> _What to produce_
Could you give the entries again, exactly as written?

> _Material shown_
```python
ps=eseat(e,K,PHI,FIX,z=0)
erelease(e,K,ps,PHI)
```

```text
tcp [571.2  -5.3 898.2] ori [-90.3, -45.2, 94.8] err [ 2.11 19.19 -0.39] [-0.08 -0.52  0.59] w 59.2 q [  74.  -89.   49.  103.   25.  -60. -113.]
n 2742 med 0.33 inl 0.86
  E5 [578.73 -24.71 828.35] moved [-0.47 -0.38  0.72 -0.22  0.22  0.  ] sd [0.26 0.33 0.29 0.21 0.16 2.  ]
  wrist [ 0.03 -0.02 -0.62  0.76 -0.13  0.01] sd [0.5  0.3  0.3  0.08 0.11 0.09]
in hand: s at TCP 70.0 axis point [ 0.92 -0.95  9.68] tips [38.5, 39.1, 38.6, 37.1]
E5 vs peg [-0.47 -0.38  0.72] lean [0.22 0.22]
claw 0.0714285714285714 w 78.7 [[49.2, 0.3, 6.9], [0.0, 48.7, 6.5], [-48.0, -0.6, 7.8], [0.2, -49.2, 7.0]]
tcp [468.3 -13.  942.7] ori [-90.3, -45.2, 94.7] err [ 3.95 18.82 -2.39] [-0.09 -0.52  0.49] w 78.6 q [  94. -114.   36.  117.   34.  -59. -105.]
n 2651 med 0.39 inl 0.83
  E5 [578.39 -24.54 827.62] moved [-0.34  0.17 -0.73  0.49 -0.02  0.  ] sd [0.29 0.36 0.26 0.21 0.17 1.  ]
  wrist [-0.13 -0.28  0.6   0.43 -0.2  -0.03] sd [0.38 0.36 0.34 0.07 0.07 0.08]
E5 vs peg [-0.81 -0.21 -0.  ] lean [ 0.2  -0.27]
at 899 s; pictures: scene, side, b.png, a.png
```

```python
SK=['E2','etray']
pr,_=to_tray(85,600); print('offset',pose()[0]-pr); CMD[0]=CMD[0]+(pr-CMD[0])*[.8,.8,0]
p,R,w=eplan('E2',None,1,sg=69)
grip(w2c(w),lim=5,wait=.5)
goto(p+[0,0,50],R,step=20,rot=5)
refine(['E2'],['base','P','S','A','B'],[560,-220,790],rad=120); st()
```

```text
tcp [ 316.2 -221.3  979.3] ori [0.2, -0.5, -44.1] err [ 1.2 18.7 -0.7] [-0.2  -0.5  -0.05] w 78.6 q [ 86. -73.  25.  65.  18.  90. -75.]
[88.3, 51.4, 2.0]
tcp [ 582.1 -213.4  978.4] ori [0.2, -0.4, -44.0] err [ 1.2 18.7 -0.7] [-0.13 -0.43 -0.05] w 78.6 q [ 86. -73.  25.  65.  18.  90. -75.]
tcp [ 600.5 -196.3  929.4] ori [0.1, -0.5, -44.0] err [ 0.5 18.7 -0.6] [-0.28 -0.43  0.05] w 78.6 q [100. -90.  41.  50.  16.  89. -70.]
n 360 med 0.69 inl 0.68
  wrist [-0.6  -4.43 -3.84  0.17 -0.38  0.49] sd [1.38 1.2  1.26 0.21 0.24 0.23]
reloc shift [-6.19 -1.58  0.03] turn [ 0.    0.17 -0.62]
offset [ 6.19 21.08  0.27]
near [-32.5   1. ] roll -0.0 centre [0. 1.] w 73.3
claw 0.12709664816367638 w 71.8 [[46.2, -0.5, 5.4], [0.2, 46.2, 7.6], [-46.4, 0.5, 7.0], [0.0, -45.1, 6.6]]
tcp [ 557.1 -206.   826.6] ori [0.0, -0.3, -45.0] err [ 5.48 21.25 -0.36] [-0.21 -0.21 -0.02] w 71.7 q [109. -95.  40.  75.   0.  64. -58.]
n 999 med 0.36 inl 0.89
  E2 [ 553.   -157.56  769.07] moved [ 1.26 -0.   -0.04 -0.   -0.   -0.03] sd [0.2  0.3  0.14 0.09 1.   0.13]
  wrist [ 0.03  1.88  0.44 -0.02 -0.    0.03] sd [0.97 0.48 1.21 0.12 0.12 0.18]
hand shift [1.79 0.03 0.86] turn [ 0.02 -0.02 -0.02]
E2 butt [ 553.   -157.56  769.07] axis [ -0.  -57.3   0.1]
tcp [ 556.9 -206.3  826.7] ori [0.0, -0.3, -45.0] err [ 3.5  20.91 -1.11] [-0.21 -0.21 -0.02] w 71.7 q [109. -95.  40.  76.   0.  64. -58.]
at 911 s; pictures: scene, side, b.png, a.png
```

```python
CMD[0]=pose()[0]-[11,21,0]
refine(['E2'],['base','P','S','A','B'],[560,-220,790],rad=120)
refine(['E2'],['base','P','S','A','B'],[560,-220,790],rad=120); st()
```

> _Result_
```python
ps=eseat(e,K,PHI,FIX,z=0)
erelease(e,K,ps,PHI)
```

```text
tcp [571.2  -5.3 898.2] ori [-90.3, -45.2, 94.8] err [ 2.11 19.19 -0.39] [-0.08 -0.52  0.59] w 59.2 q [  74.  -89.   49.  103.   25.  -60. -113.]
n 2742 med 0.33 inl 0.86
  E5 [578.73 -24.71 828.35] moved [-0.47 -0.38  0.72 -0.22  0.22  0.  ] sd [0.26 0.33 0.29 0.21 0.16 2.  ]
  wrist [ 0.03 -0.02 -0.62  0.76 -0.13  0.01] sd [0.5  0.3  0.3  0.08 0.11 0.09]
in hand: s at TCP 70.0 axis point [ 0.92 -0.95  9.68] tips [38.5, 39.1, 38.6, 37.1]
E5 vs peg [-0.47 -0.38  0.72] lean [0.22 0.22]
claw 0.0714285714285714 w 78.7 [[49.2, 0.3, 6.9], [0.0, 48.7, 6.5], [-48.0, -0.6, 7.8], [0.2, -49.2, 7.0]]
tcp [468.3 -13.  942.7] ori [-90.3, -45.2, 94.7] err [ 3.95 18.82 -2.39] [-0.09 -0.52  0.49] w 78.6 q [  94. -114.   36.  117.   34.  -59. -105.]
n 2651 med 0.39 inl 0.83
  E5 [578.39 -24.54 827.62] moved [-0.34  0.17 -0.73  0.49 -0.02  0.  ] sd [0.29 0.36 0.26 0.21 0.17 1.  ]
  wrist [-0.13 -0.28  0.6   0.43 -0.2  -0.03] sd [0.38 0.36 0.34 0.07 0.07 0.08]
E5 vs peg [-0.81 -0.21 -0.  ] lean [ 0.2  -0.27]
at 899 s; pictures: scene, side, b.png, a.png
```

```python
SK=['E2','etray']
pr,_=to_tray(85,600); print('offset',pose()[0]-pr); CMD[0]=CMD[0]+(pr-CMD[0])*[.8,.8,0]
p,R,w=eplan('E2',None,1,sg=69)
grip(w2c(w),lim=5,wait=.5)
goto(p+[0,0,50],R,step=20,rot=5)
refine(['E2'],['base','P','S','A','B'],[560,-220,790],rad=120); st()
```

```text
tcp [ 316.2 -221.3  979.3] ori [0.2, -0.5, -44.1] err [ 1.2 18.7 -0.7] [-0.2  -0.5  -0.05] w 78.6 q [ 86. -73.  25.  65.  18.  90. -75.]
[88.3, 51.4, 2.0]
tcp [ 582.1 -213.4  978.4] ori [0.2, -0.4, -44.0] err [ 1.2 18.7 -0.7] [-0.13 -0.43 -0.05] w 78.6 q [ 86. -73.  25.  65.  18.  90. -75.]
tcp [ 600.5 -196.3  929.4] ori [0.1, -0.5, -44.0] err [ 0.5 18.7 -0.6] [-0.28 -0.43  0.05] w 78.6 q [100. -90.  41.  50.  16.  89. -70.]
n 360 med 0.69 inl 0.68
  wrist [-0.6  -4.43 -3.84  0.17 -0.38  0.49] sd [1.38 1.2  1.26 0.21 0.24 0.23]
reloc shift [-6.19 -1.58  0.03] turn [ 0.    0.17 -0.62]
offset [ 6.19 21.08  0.27]
near [-32.5   1. ] roll -0.0 centre [0. 1.] w 73.3
claw 0.12709664816367638 w 71.8 [[46.2, -0.5, 5.4], [0.2, 46.2, 7.6], [-46.4, 0.5, 7.0], [0.0, -45.1, 6.6]]
tcp [ 557.1 -206.   826.6] ori [0.0, -0.3, -45.0] err [ 5.48 21.25 -0.36] [-0.21 -0.21 -0.02] w 71.7 q [109. -95.  40.  75.   0.  64. -58.]
n 999 med 0.36 inl 0.89
  E2 [ 553.   -157.56  769.07] moved [ 1.26 -0.   -0.04 -0.   -0.   -0.03] sd [0.2  0.3  0.14 0.09 1.   0.13]
  wrist [ 0.03  1.88  0.44 -0.02 -0.    0.03] sd [0.97 0.48 1.21 0.12 0.12 0.18]
hand shift [1.79 0.03 0.86] turn [ 0.02 -0.02 -0.02]
E2 butt [ 553.   -157.56  769.07] axis [ -0.  -57.3   0.1]
tcp [ 556.9 -206.3  826.7] ori [0.0, -0.3, -45.0] err [ 3.5  20.91 -1.11] [-0.21 -0.21 -0.02] w 71.7 q [109. -95.  40.  76.   0.  64. -58.]
at 911 s; pictures: scene, side, b.png, a.png
```

```python
CMD[0]=pose()[0]-[11,21,0]
refine(['E2'],['base','P','S','A','B'],[560,-220,790],rad=120)
refine(['E2'],['base','P','S','A','B'],[560,-220,790],rad=120); st()
```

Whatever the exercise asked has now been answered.